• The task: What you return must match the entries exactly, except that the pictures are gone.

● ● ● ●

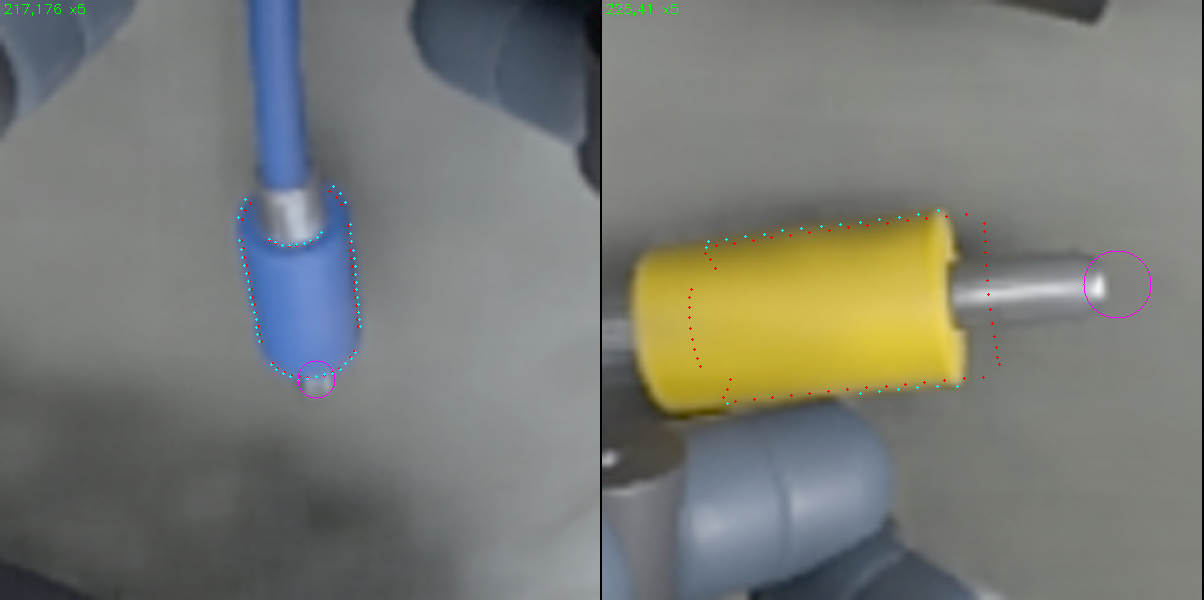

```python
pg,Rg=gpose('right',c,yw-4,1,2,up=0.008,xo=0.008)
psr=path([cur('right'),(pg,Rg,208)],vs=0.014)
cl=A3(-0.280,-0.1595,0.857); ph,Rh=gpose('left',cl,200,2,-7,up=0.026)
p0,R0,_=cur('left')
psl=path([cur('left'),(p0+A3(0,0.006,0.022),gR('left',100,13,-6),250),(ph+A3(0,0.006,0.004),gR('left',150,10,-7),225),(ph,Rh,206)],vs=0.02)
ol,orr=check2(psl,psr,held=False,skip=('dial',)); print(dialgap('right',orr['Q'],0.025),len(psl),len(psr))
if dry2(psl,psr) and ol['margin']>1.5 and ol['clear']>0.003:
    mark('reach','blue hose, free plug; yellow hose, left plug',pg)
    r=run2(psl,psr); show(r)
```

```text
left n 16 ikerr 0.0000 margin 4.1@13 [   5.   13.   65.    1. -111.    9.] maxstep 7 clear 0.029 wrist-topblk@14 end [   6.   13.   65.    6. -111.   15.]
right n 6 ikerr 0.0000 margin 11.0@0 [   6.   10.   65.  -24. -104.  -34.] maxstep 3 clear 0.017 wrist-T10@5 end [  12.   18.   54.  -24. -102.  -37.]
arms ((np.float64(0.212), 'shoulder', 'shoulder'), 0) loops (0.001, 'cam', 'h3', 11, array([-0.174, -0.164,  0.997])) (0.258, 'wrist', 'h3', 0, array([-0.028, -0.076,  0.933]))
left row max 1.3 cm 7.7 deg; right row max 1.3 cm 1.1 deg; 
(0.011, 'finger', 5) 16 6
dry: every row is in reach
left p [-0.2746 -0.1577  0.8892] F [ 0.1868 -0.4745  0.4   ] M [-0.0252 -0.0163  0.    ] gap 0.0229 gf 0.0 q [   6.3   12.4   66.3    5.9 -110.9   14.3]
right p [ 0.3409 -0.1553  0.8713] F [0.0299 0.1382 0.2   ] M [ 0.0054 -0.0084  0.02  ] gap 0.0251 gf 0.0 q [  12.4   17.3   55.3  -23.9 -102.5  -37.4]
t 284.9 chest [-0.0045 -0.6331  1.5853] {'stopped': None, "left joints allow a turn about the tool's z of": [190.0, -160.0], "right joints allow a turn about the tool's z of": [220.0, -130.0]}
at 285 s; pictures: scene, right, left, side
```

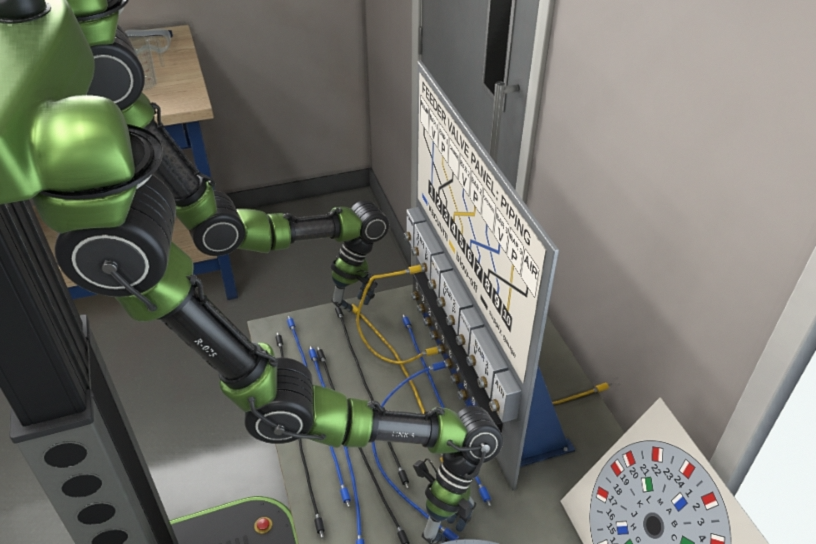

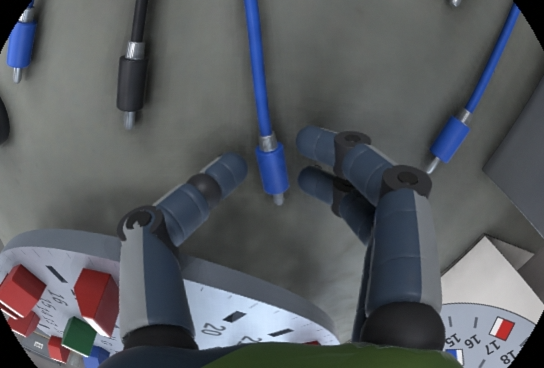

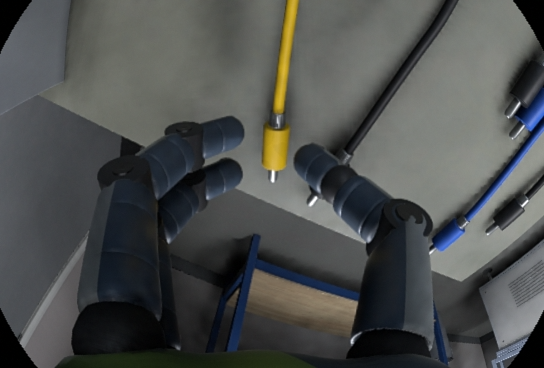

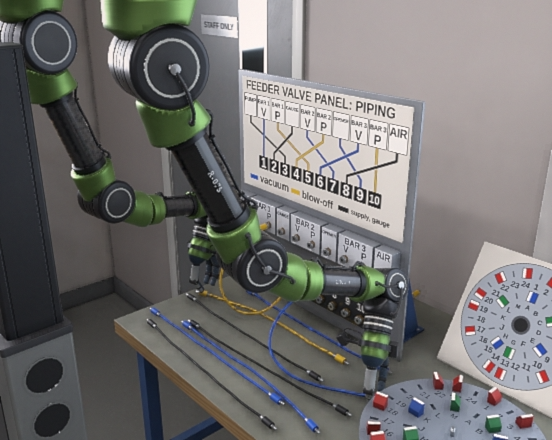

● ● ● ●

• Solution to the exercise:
```python
pg,Rg=gpose('right',c,yw-4,1,2,up=0.008,xo=0.008)
psr=path([cur('right'),(pg,Rg,208)],vs=0.014)
cl=A3(-0.280,-0.1595,0.857); ph,Rh=gpose('left',cl,200,2,-7,up=0.026)
p0,R0,_=cur('left')
psl=path([cur('left'),(p0+A3(0,0.006,0.022),gR('left',100,13,-6),250),(ph+A3(0,0.006,0.004),gR('left',150,10,-7),225),(ph,Rh,206)],vs=0.02)
ol,orr=check2(psl,psr,held=False,skip=('dial',)); print(dialgap('right',orr['Q'],0.025),len(psl),len(psr))
if dry2(psl,psr) and ol['margin']>1.5 and ol['clear']>0.003:
    mark('reach','blue hose, free plug; yellow hose, left plug',pg)
    r=run2(psl,psr); show(r)
```

```text
left n 16 ikerr 0.0000 margin 4.1@13 [   5.   13.   65.    1. -111.    9.] maxstep 7 clear 0.029 wrist-topblk@14 end [   6.   13.   65.    6. -111.   15.]
right n 6 ikerr 0.0000 margin 11.0@0 [   6.   10.   65.  -24. -104.  -34.] maxstep 3 clear 0.017 wrist-T10@5 end [  12.   18.   54.  -24. -102.  -37.]
arms ((np.float64(0.212), 'shoulder', 'shoulder'), 0) loops (0.001, 'cam', 'h3', 11, array([-0.174, -0.164,  0.997])) (0.258, 'wrist', 'h3', 0, array([-0.028, -0.076,  0.933]))
left row max 1.3 cm 7.7 deg; right row max 1.3 cm 1.1 deg; 
(0.011, 'finger', 5) 16 6
dry: every row is in reach
left p [-0.2746 -0.1577  0.8892] F [ 0.1868 -0.4745  0.4   ] M [-0.0252 -0.0163  0.    ] gap 0.0229 gf 0.0 q [   6.3   12.4   66.3    5.9 -110.9   14.3]
right p [ 0.3409 -0.1553  0.8713] F [0.0299 0.1382 0.2   ] M [ 0.0054 -0.0084  0.02  ] gap 0.0251 gf 0.0 q [  12.4   17.3   55.3  -23.9 -102.5  -37.4]
t 284.9 chest [-0.0045 -0.6331  1.5853] {'stopped': None, "left joints allow a turn about the tool's z of": [190.0, -160.0], "right joints allow a turn about the tool's z of": [220.0, -130.0]}
at 285 s; pictures: scene, right, left, side
```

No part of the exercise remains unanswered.